An RTS on Unreal Engine 4, based on deck building rather than building a base.
Genre: RTS, Strategy
Developer: Laser Guided Games
Publisher: Laser Guided Games
Release date: 7 Dec, 2017
Golem Gates proposes to strip down the RTS formula and apply it to node control and deck building. I dig this concept, over the years I have gotten sick of base-building in RTS games, and I find that node control is a great incentive for dynamic strategic play. However, both node control and deck building come with their own pitfalls, so let’s see how Golem Gates fares
Beauty and the Beast
First, I must say that the game is gorgeous. It runs on Unreal Engine 4, and it shows. Unit models are stunning and very detailed. However, I was surprised that during a battle I could not zoom closer to the ground to admire my units. From too far above, most of them lack personality and character. Moreover, the engine takes its toll on computers and there are frequent framerate drops, even with graphical settings set to low on a relatively powerful computer. Since I started with technical issues, I must add that the pathing can be horrendous, with units getting stuck behind others (melee doesn’t find its way around a range unit busy shooting), getting stuck or cut off from the path by defensive towers (apparent in the tutorial already), getting stuck behind corners and refusing to leave, or taking the long way around because friendly units are currently passing through a bottleneck.
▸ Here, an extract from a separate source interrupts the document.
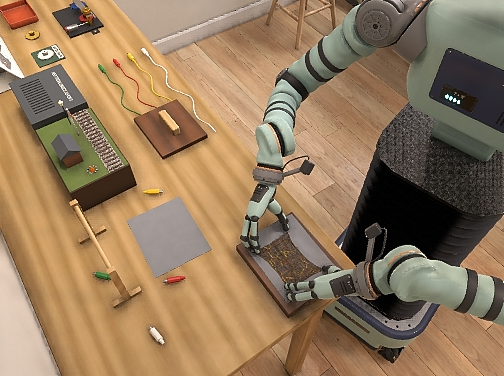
Node control works as follows: There are a few nodes on the map, sometimes occupied by neutral critters. Taking control of a node increases the regeneration rate of the player’s mana or energy. Energy is used to summon creatures from the deck directly to the battlefield. Each player starts with one unit called the Harbinger, and that commander unit is the win/lose condition, it is the target to eliminate after building an army with the combination of deck cards and mana. The problem is that once a player has the advantage over the map, then that advantage snowballs and it gets even more difficult for the losing player to turn the tide.
Decks and cards are everywhere these days, and I am starting to feel the fatigue. Sometimes it works well, but sometimes it does not, and I feel that in the case of Golem Gates it does not. First, there are just too many cards to put into a deck. Too many cards to choose from, and the slots are infinite – a bit messy. It does not feel like much of a tactical decision, what it feels like is frustration for not yet having all the cool stuff that other players already have. The problem is also that once the cards have been played, the deck does not cycle to the beginning until you expressly order it to, and then the game intentionally freezes your capacity to give orders for 15 seconds. Before doing that deck refresh, players can reach a point when they run out of units to place on the map – managing that is just not fun. I never really enjoyed the overall pacing of the game because of the deck usage, which is annoying because I usually find that node control games are supposed to be faster paced and more dynamic.
Controls and strategy
Units themselves look like alien tech, thus the first struggle is to understand who does what. Right from the start there are just too many units to learn, and without being able to zoom close enough it’s hard to distinguish what they are. They all share the same design and colors, which does not make this any easier. Eventually I got better at identifying them, but receiving units randomly from the huge deck does not in any way help with strategy. Basically, I was throwing whatever was available rather than what I needed. However, it does not matter all that much as I found that too many units just had numerical differences from one to the other. There are no unit powers to manage, powers like fireball or unit upgrades are cards in the deck. Thus, the units are both hard to understand and almost useless to understand. Another thing I disliked is that they are dropped as squads controlled as one, but they wander around a bit and mix themselves with other squads making identification and selection a bit difficult. Also, squads are never as precise to control as individual units, they give some sort of floaty feeling. Units are not as responsive or pleasurable to maneuver as in Blizzard games. This feels more like… Battleforge, an older game which also involved deck building. At least so far, I have not seen systems designed to depart players of their money. Finally, I was annoyed by the presence of defensive towers which can drag the pacing of the game down quite a lot, making it all the more harder for a losing player to turn the tide.
Atmosphere and game modes
The qualities of Golem Gates include the extensive options menu, and the music. Loved it, the art design and the music manage to give a soul and feel to the game. It’s only little things, but the atmosphere feels fantastic.
There are many game modes: either 1v1 with humans or AI (or a 4-player mode), a coop survival, and a campaign. So far only the tutorial was available, but I don’t really see the interest of a campaign if it’s the same maps and pacing as in multi-player.
As you might have noticed, I did not have a great time with Golem Gates. It’s only in Early Access so there is room for improvement, but I think that the game is too big for its own good. It tries to accomplish too much rather than first being a solid groundwork with a few units and more manageable graphics. At first, I had trouble learning about too many units. Gradually I got into the rhythm of the game, but I never enjoyed its pacing nor the layers of strategy.